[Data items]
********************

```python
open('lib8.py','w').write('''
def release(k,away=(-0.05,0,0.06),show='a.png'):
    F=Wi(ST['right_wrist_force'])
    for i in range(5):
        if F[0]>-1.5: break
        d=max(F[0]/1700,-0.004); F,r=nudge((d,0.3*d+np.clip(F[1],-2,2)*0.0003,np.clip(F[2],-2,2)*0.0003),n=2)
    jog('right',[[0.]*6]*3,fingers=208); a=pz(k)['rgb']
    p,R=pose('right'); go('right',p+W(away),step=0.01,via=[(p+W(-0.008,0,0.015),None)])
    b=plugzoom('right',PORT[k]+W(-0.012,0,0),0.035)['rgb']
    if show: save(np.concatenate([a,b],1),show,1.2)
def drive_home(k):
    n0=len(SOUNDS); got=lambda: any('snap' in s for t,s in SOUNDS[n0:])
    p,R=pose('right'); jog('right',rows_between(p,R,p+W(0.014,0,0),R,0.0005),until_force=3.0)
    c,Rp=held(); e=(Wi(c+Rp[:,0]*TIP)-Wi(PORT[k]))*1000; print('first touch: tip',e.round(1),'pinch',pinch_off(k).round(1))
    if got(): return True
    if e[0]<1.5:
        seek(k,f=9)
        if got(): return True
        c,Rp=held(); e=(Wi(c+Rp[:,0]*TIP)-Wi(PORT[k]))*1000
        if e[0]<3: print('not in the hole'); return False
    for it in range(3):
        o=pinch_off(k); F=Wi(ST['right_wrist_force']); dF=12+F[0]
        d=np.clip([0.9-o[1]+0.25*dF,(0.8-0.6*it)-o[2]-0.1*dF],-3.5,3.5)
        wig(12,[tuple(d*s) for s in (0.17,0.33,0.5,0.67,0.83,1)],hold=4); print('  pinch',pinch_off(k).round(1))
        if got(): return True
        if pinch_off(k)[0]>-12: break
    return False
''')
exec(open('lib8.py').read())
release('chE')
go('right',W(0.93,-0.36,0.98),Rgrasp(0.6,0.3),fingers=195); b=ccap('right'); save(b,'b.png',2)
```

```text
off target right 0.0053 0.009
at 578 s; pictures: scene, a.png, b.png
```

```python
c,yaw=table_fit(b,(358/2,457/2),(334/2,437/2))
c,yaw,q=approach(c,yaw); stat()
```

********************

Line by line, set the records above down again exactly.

```python
open('lib8.py','w').write('''
def release(k,away=(-0.05,0,0.06),show='a.png'):
    F=Wi(ST['right_wrist_force'])
    for i in range(5):
        if F[0]>-1.5: break
        d=max(F[0]/1700,-0.004); F,r=nudge((d,0.3*d+np.clip(F[1],-2,2)*0.0003,np.clip(F[2],-2,2)*0.0003),n=2)
    jog('right',[[0.]*6]*3,fingers=208); a=pz(k)['rgb']
    p,R=pose('right'); go('right',p+W(away),step=0.01,via=[(p+W(-0.008,0,0.015),None)])
    b=plugzoom('right',PORT[k]+W(-0.012,0,0),0.035)['rgb']
    if show: save(np.concatenate([a,b],1),show,1.2)
def drive_home(k):
    n0=len(SOUNDS); got=lambda: any('snap' in s for t,s in SOUNDS[n0:])
    p,R=pose('right'); jog('right',rows_between(p,R,p+W(0.014,0,0),R,0.0005),until_force=3.0)
    c,Rp=held(); e=(Wi(c+Rp[:,0]*TIP)-Wi(PORT[k]))*1000; print('first touch: tip',e.round(1),'pinch',pinch_off(k).round(1))
    if got(): return True
    if e[0]<1.5:
        seek(k,f=9)
        if got(): return True
        c,Rp=held(); e=(Wi(c+Rp[:,0]*TIP)-Wi(PORT[k]))*1000
        if e[0]<3: print('not in the hole'); return False
    for it in range(3):
        o=pinch_off(k); F=Wi(ST['right_wrist_force']); dF=12+F[0]
        d=np.clip([0.9-o[1]+0.25*dF,(0.8-0.6*it)-o[2]-0.1*dF],-3.5,3.5)
        wig(12,[tuple(d*s) for s in (0.17,0.33,0.5,0.67,0.83,1)],hold=4); print('  pinch',pinch_off(k).round(1))
        if got(): return True
        if pinch_off(k)[0]>-12: break
    return False
''')
exec(open('lib8.py').read())
release('chE')
go('right',W(0.93,-0.36,0.98),Rgrasp(0.6,0.3),fingers=195); b=ccap('right'); save(b,'b.png',2)
```

```text
off target right 0.0053 0.009
at 578 s; pictures: scene, a.png, b.png
```

```python
c,yaw=table_fit(b,(358/2,457/2),(334/2,437/2))
c,yaw,q=approach(c,yaw); stat()
```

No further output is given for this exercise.